- Genre: Sitcom
- Created by: Linda Bloodworth-Thomason
- Starring: Emeril Lagasse; Lisa Ann Walter; Sherri Shepherd; Carrie Preston; Robert Urich;
- Composer: Bruce Miller
- Country of origin: United States
- Original language: English
- No. of seasons: 1
- No. of episodes: 11 (3 unaired ep., 1 unaired pilot)

Production
- Executive producers: Linda Bloodworth-Thomason; Harry Thomason; Emeril Lagasse;
- Producers: Adrienne Crow; Barbara Stoll;
- Editor: Leo Papin
- Camera setup: Multi-camera
- Running time: 22 minutes
- Production companies: Mozark Productions; NBC Studios;

Original release
- Network: NBC
- Release: September 25 – December 11, 2001

= Emeril (TV series) =

American television series

Emeril is an American sitcom television series created by Linda Bloodworth-Thomason, starring celebrity chef Emeril Lagasse as himself. It was produced by Mozark Productions and NBC Studios and aired on Tuesday nights on NBC from September 25 to December 11, 2001, from 8:00 to 8:30 EST. A total of 10 half-hour episodes were produced over one season, but only seven aired.

==Cast==
- Emeril Lagasse as himself
- Lisa Ann Walter as Cassandra Gilman
- Carrie Preston as B.D. Benson
- Robert Urich as Jerry McKenney
- Sherri Shepherd as Melva LeBlanc
- Tricia O'Kelley as Trish O'Connell
- Mary Page Keller as Nora Lagasse

==Development==
Having lost her development deal at CBS, Linda Bloodworth-Thomason sought to build a show around TV chef Emeril Lagasse. ABC passed on the show, even though Lagasse was appearing at that time on Good Morning America as a food correspondent.

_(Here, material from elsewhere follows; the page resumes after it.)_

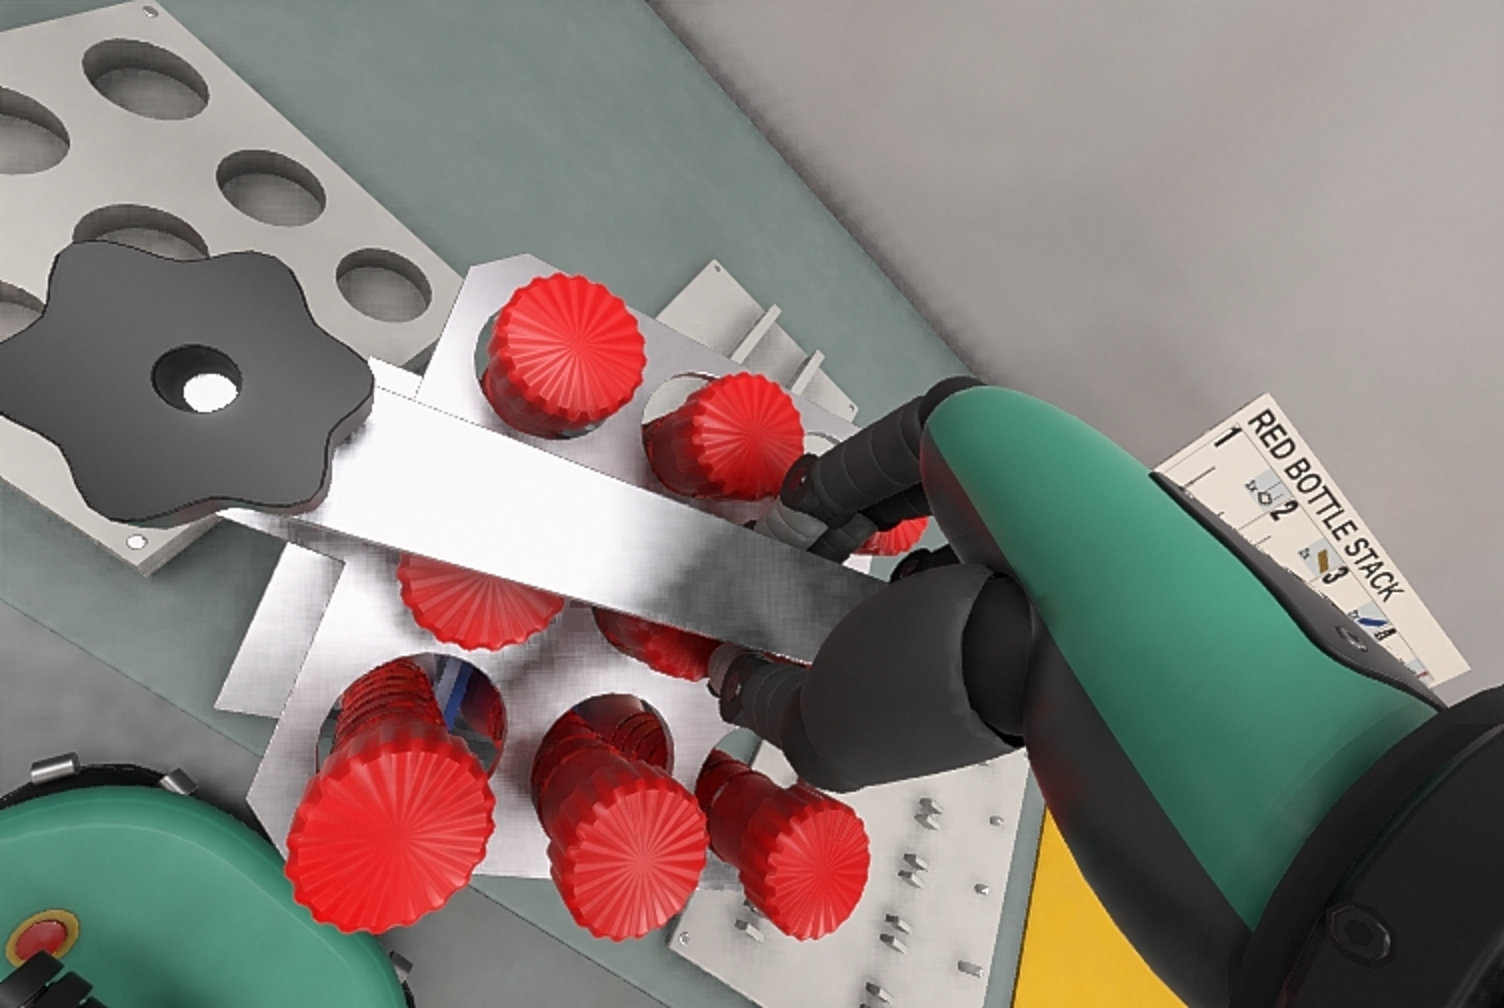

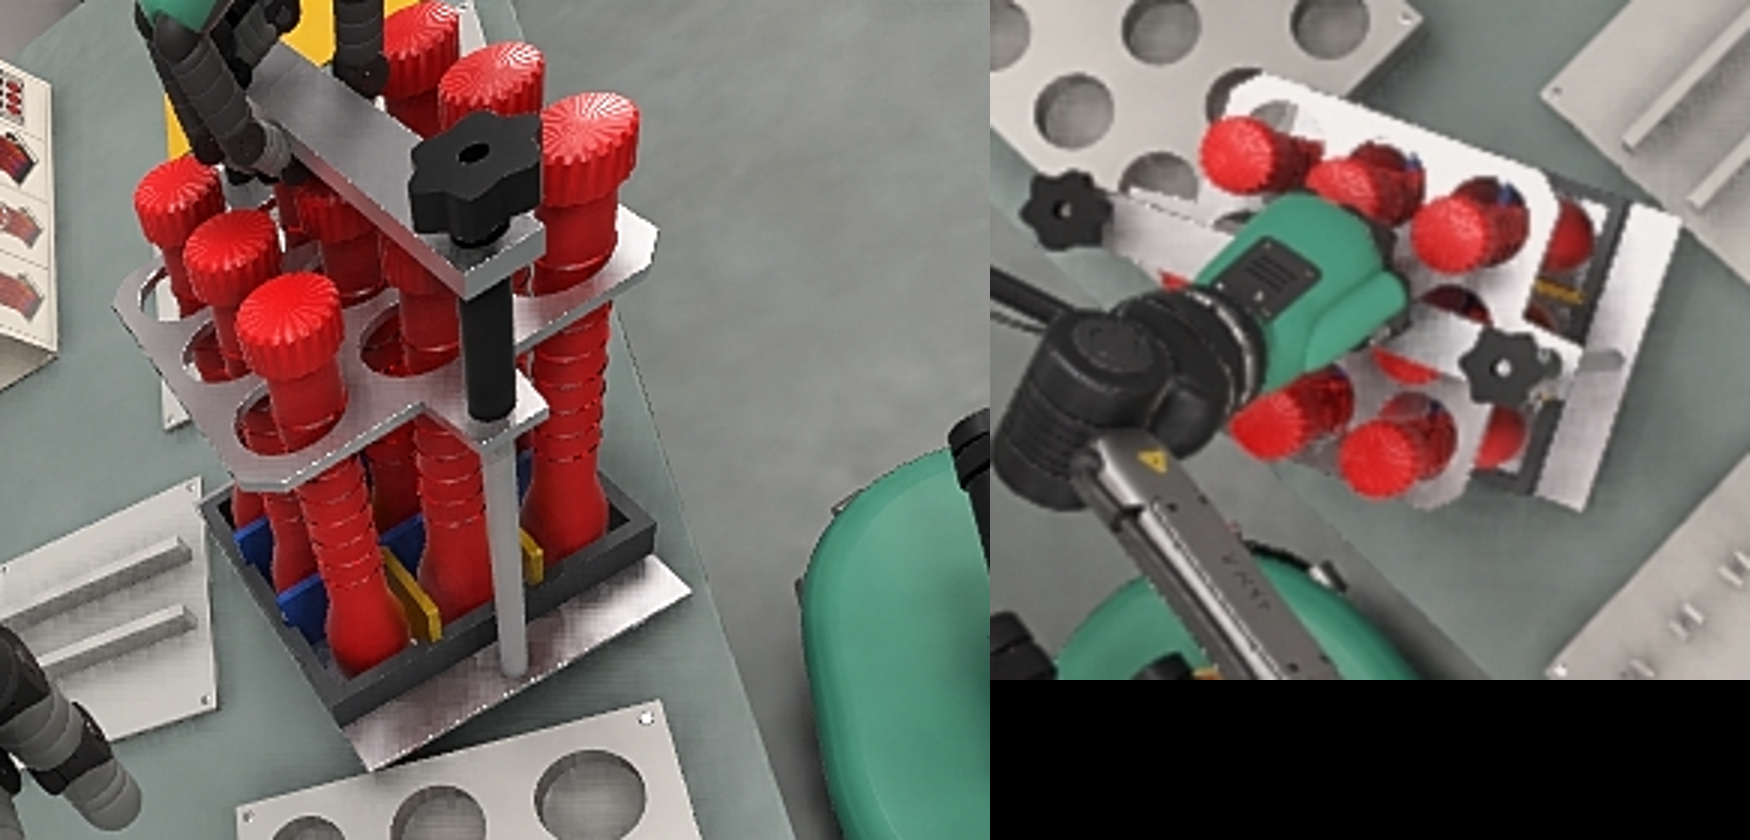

NBC had high hopes for the show, as it was created by the once-respected Bloodworth-Thomason; however, the show was savaged by many critics, one calling it a train wreck. Lagasse was said to be hesitant to participate in the project. The show was in the middle of filming when the September 11 terrorist attacks occurred; the show was scheduled to premiere on September 18, a week after the attacks, but was delayed by a week. Despite this, the opening sequence still featured the World Trade Center towers standing. Those involved with the show blamed the continuous news coverage of the terrorist attacks as the reason the show was never able to find much of an audience. Others blamed its non-acting leading man and unfunny scripts. The sitcom quietly went off the air by December 2001, with seven of its 10 episodes having been aired.

Bloodworth-Thomason had planned for the show to be "a very sophisticated, grown up comedy" that would "do for men what the women did for Designing Women." However, a regime change at NBC left the show without any defenders at executive levels.

After the poorly received first pilot, the show was revamped turning the focus from Emeril's fictionalized home life to life on the set of a fictional version of Lagasse's Food Network show. A food stylist was added to the cast, as well as the additional casting of Robert Urich as Emeril's agent. The show was produced by Mozark Studios in association with NBC Studios.

The kitchen on the show was fully functional, and Lagasse would cook for the cast and staff.

==Episodes==

| No. | Title | Directed by | Written by | Original release date | Prod. code |
|---|---|---|---|---|---|
| 1 | "Fat" | Harry Thomason | Dan Cohen & F.J. Pratt | September 25, 2001 | 103 |
| 2 | "Fifteen Minutes" | Harry Thomason | Pamela Norris | October 2, 2001 | 106 |
| 3 | "Blind Dates" | Harry Thomason | David Nichols | October 9, 2001 | 104 |
| 4 | "Whose Life Is It Anyway?" | Harry Thomason | Linda Bloodworth-Thomason | October 16, 2001 | 101 |
| 5 | "The Sopranos Come to Dinner" | Harry Thomason | Linda Bloodworth-Thomason | October 23, 2001 | 102 |
| 6 | "Halloween" | Harry Thomason | Linda Bloodworth-Thomason | October 30, 2001 | 107 |
| 7 | "The Sidekick" | Harry Thomason | Dan Cohen & F.J. Pratt | December 11, 2001 | 110 |
| 8 | "Snow Day" | Harry Thomason | Pamela Norris | Unaired | 108 |
| 9 | "The Retreat" | Harry Thomason | Pamela Norris | Unaired | 105 |
| 10 | "One Man's Cornbread" | Harry Thomason | Cheri Steinkellner & Bill Steinkellner | Unaired | 109 |

==Reception==
The E! show 101 Biggest Celebrity Oops ranked the sitcom at No. 51. The LA Times called the show "pretty dreadful." USA Today was kinder to the show, giving it 2 1/2 out of 4 stars. The review cited the show's improvement, stating that it may yet be a great sitcom and "but it's moving in the right direction, notch by notch. Like many series of late, this sitcom for star cable chef Emeril Lagasse has gone through a near-total overhaul since its barely-a-work-in-progress pilot was previewed to general dismay". The Complete Directory to Prime Time Network and Cable TV Shows 1946–Present noted that show was at its best when Emeril was cooking.

==Awards==
The show received a Primetime Emmy nomination for Art Direction for a Multi-Camera Series.

==In popular culture==
The retooling of the show was parodied on the October 13, 2001 episode of Saturday Night Live.
The show was also referenced on MADtv in a sketch starring comedian Christopher Titus.